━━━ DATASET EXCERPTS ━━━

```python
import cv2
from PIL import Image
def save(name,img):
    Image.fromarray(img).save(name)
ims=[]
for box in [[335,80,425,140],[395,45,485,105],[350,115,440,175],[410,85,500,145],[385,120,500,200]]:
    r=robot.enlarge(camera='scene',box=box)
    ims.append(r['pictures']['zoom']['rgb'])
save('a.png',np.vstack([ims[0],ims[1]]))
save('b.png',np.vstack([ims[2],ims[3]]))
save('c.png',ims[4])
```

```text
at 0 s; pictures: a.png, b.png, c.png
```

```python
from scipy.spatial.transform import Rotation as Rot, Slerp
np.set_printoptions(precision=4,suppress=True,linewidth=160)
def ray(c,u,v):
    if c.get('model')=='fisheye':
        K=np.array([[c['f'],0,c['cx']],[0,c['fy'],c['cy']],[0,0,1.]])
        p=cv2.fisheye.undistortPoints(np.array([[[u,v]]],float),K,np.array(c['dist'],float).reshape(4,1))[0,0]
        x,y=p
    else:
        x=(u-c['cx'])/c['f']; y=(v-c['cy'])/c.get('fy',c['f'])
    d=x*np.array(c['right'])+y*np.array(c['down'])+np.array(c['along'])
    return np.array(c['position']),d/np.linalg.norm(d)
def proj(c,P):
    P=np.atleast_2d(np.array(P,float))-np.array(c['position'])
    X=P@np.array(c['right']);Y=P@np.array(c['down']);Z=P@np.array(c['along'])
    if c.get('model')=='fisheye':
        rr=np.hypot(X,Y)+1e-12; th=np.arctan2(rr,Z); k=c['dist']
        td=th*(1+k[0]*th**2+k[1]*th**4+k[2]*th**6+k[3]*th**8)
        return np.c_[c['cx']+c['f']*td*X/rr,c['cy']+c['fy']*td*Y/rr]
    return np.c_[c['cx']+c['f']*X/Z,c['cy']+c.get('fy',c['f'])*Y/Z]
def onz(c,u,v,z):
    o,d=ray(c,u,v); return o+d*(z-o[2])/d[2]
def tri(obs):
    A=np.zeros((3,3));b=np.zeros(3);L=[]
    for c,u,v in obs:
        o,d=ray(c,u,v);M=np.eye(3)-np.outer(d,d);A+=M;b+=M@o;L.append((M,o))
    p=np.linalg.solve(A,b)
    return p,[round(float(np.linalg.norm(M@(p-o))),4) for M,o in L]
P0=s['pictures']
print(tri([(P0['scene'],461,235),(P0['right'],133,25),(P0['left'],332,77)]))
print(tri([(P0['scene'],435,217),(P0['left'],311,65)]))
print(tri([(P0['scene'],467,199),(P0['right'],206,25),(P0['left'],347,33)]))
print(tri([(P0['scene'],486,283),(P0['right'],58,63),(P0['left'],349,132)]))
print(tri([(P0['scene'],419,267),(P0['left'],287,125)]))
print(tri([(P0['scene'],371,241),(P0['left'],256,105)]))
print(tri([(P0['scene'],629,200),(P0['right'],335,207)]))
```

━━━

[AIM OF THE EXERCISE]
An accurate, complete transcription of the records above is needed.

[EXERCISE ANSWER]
```python
import cv2
from PIL import Image
def save(name,img):
    Image.fromarray(img).save(name)
ims=[]
for box in [[335,80,425,140],[395,45,485,105],[350,115,440,175],[410,85,500,145],[385,120,500,200]]:
    r=robot.enlarge(camera='scene',box=box)
    ims.append(r['pictures']['zoom']['rgb'])
save('a.png',np.vstack([ims[0],ims[1]]))
save('b.png',np.vstack([ims[2],ims[3]]))
save('c.png',ims[4])
```

```text
at 0 s; pictures: a.png, b.png, c.png
```

```python
from scipy.spatial.transform import Rotation as Rot, Slerp
np.set_printoptions(precision=4,suppress=True,linewidth=160)
def ray(c,u,v):
    if c.get('model')=='fisheye':
        K=np.array([[c['f'],0,c['cx']],[0,c['fy'],c['cy']],[0,0,1.]])
        p=cv2.fisheye.undistortPoints(np.array([[[u,v]]],float),K,np.array(c['dist'],float).reshape(4,1))[0,0]
        x,y=p
    else:
        x=(u-c['cx'])/c['f']; y=(v-c['cy'])/c.get('fy',c['f'])
    d=x*np.array(c['right'])+y*np.array(c['down'])+np.array(c['along'])
    return np.array(c['position']),d/np.linalg.norm(d)
def proj(c,P):
    P=np.atleast_2d(np.array(P,float))-np.array(c['position'])
    X=P@np.array(c['right']);Y=P@np.array(c['down']);Z=P@np.array(c['along'])
    if c.get('model')=='fisheye':
        rr=np.hypot(X,Y)+1e-12; th=np.arctan2(rr,Z); k=c['dist']
        td=th*(1+k[0]*th**2+k[1]*th**4+k[2]*th**6+k[3]*th**8)
        return np.c_[c['cx']+c['f']*td*X/rr,c['cy']+c['fy']*td*Y/rr]
    return np.c_[c['cx']+c['f']*X/Z,c['cy']+c.get('fy',c['f'])*Y/Z]
def onz(c,u,v,z):
    o,d=ray(c,u,v); return o+d*(z-o[2])/d[2]
def tri(obs):
    A=np.zeros((3,3));b=np.zeros(3);L=[]
    for c,u,v in obs:
        o,d=ray(c,u,v);M=np.eye(3)-np.outer(d,d);A+=M;b+=M@o;L.append((M,o))
    p=np.linalg.solve(A,b)
    return p,[round(float(np.linalg.norm(M@(p-o))),4) for M,o in L]
P0=s['pictures']
print(tri([(P0['scene'],461,235),(P0['right'],133,25),(P0['left'],332,77)]))
print(tri([(P0['scene'],435,217),(P0['left'],311,65)]))
print(tri([(P0['scene'],467,199),(P0['right'],206,25),(P0['left'],347,33)]))
print(tri([(P0['scene'],486,283),(P0['right'],58,63),(P0['left'],349,132)]))
print(tri([(P0['scene'],419,267),(P0['left'],287,125)]))
print(tri([(P0['scene'],371,241),(P0['left'],256,105)]))
print(tri([(P0['scene'],629,200),(P0['right'],335,207)]))
```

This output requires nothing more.